1 Execution site(s)
Krystyna J., born in 1931: “Before the war, I moved from Starachowice to Wąchock with my family. We lived in a house near the Jewish cemetery. There were many Jews in Wąchock at that time, most of them were shopkeepers and craftsmen. There was a stone synagogue near "Kolejowa" street. When the German occupation began, the Germans started to persecute and shoot the Jews. They would take the Jews to the Jewish cemetery in cars, not carts. There, they would ask the Jews to run, and they shoot them one by one. This was not an isolated episode. All the men hid, otherwise they were requisitioned to bury the bodies. The men hid, but the curious children watched. On another occasion, I saw the Germans bringing a very pregnant Jewish woman from Marcinków to the cemetery. She was well dressed and very beautiful. Someone must have denounced her. The Germans killed her. She was already lifeless, but the child in her womb was still alive and moving. She was buried at the cemetery (…)”(Witness N°1355P, interviewed in Wąchock, on August 24, 2022)
Wąchock is a town in Starachowice County, Świętokrzyskie Voivodeship, Poland, within the historical region of Lesser Poland. It lies about 6 km (3,7mi) from Starachowice and approximately 42 km (26mi) from Kielce, the capital of the region. Jews began to settle in Wąchock at the end of the 18th century. In 1921, the town was home to 468 Jewish residents, a number that had increased to 650 by 1930. During the interwar period, Wąchock served as an urban settlement in the Iłżecki District. The Jewish community in Wąchock was an integral part of the town’s social and economic life. They had their own distinct culture, traditions, and religious institutions. A synagogue, kosher butchers and a brick mikvah were some of the institutions that served the community. Many Jews worked as craftsmen, including tailors, shoemakers, and carpenters. Others were involved in trade and owned businesses such as grocery stores, clothing shops, and mills. Agriculture also played a role in the community, with some Jews involved in farming and tending to their own land. Weekly markets were held every Monday, providing opportunities for economic activities and trade.

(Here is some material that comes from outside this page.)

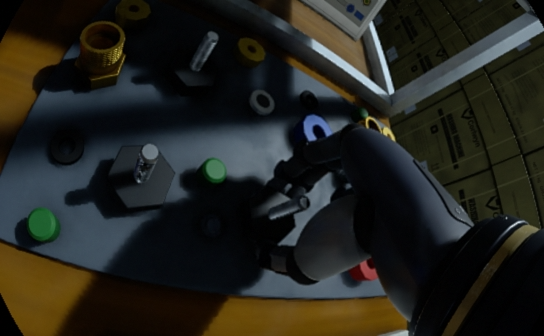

German troops arrived in Wąchock in September 1939. Due to the destruction caused during the invasion, when some houses were burned down and rendered uninhabitable, multiple families often shared a single apartment. Additionally, individuals from the wider Wąchock region sought refuge in the settlement. During the period of German occupation, Jewish residents from Wąchock were forced to work in labor camps established at the Herman Göring Werke armaments plant in Starachowice and HASAG in Skarżysko-Kamienna. Tragically, many of them perished due to the harsh conditions and tasks imposed on them. Despite this, Wąchock itself did not have a designated ghetto, and until 1942, Jews were allowed to move freely within the settlement. On October 22, 1942, all Jewish residents in Wąchock were forcibly transported to Starachowice and subsequently to the German Nazi concentration camp in Treblinka. Some Jews sought assistance from sympathetic Poles and chose to hide in their apartments or farm buildings. Unfortunately, there were instances where betrayals and denunciations to the Germans occurred, leading to dire consequences for those in hiding. According to oral accounts from two witnesses interviewed by Yahad in August 2022, the Germans executed people of Jewish origin and Poles hiding Jews in the Jewish cemetery in Wąchock during the occupation. According to Krystyna J., born in 1931, executions at the cemetery were very frequent. She saw some of them from the attic of her family house, located near the cemetery. The victims were brought to the execution site by the Germans in cars. After the shooting, the Germans would requisition local farmers and order them to bury the bodies of the victims. Mieczysław T., born in 1936 saw at least two such executions. After one of them, he went to the cemetery and saw four bodies of Jewish men, completely naked. The four men were put into the mass grave and buried by a local gravedigger. A memorial commemorating the victims of the Holocaust is now located in the cemetery. The Jewish community also reappeared in the town just after the war but were victims of acts of violence. Between 1944 and 1946, several Jews who had managed to survive the occupation were murdered in Wąchock.